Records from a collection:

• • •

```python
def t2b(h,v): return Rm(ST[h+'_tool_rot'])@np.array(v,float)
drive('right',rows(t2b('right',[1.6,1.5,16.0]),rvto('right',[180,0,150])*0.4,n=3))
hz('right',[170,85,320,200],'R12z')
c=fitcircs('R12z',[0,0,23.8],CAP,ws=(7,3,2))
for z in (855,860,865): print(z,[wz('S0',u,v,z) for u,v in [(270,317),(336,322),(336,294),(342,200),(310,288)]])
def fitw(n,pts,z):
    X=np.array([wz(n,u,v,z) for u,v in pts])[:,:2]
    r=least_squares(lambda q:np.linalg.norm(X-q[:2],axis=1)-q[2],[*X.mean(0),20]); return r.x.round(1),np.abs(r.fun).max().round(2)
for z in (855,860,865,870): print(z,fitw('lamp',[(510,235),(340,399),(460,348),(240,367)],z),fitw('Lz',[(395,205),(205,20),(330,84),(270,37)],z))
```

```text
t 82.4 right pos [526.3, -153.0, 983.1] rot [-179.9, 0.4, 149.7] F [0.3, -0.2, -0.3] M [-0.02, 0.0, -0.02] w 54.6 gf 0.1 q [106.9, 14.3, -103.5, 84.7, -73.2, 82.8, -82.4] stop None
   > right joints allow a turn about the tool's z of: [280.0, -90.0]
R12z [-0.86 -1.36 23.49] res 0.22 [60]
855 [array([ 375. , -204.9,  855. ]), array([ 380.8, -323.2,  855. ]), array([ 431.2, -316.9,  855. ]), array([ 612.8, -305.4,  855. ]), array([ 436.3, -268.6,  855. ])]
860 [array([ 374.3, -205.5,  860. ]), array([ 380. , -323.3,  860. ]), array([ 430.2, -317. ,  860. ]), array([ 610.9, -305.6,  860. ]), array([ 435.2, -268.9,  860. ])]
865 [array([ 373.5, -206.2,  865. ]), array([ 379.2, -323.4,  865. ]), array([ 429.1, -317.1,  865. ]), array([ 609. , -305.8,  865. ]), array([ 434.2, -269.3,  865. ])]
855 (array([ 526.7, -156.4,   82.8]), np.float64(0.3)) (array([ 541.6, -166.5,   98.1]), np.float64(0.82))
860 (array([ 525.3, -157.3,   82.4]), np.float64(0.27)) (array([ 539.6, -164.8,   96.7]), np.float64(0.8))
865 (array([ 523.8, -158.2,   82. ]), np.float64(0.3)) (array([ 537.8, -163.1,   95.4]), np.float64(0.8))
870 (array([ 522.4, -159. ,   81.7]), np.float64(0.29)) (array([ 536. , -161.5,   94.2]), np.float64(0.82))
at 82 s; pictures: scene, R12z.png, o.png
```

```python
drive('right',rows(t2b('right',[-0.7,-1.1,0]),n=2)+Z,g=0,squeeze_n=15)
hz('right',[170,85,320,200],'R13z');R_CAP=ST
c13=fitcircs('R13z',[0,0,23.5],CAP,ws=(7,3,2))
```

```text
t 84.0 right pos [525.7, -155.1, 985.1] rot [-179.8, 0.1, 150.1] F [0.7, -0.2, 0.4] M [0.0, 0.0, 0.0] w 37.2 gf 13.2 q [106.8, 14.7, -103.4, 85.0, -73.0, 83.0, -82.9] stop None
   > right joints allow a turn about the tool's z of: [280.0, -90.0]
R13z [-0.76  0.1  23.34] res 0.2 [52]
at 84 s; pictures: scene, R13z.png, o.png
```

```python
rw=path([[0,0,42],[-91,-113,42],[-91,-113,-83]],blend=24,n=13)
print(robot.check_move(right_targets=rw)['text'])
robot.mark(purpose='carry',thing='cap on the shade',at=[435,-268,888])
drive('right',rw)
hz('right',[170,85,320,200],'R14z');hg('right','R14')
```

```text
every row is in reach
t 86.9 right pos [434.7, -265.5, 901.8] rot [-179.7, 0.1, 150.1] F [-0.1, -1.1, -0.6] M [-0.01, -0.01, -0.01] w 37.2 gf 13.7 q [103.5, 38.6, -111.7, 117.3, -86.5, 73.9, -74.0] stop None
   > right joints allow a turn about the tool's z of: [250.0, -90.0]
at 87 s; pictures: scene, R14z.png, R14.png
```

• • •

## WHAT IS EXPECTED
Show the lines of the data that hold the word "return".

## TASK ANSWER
def t2b(h,v): return Rm(ST[h+'_tool_rot'])@np.array(v,float)
    r=least_squares(lambda q:np.linalg.norm(X-q[:2],axis=1)-q[2],[*X.mean(0),20]); return r.x.round(1),np.abs(r.fun).max().round(2)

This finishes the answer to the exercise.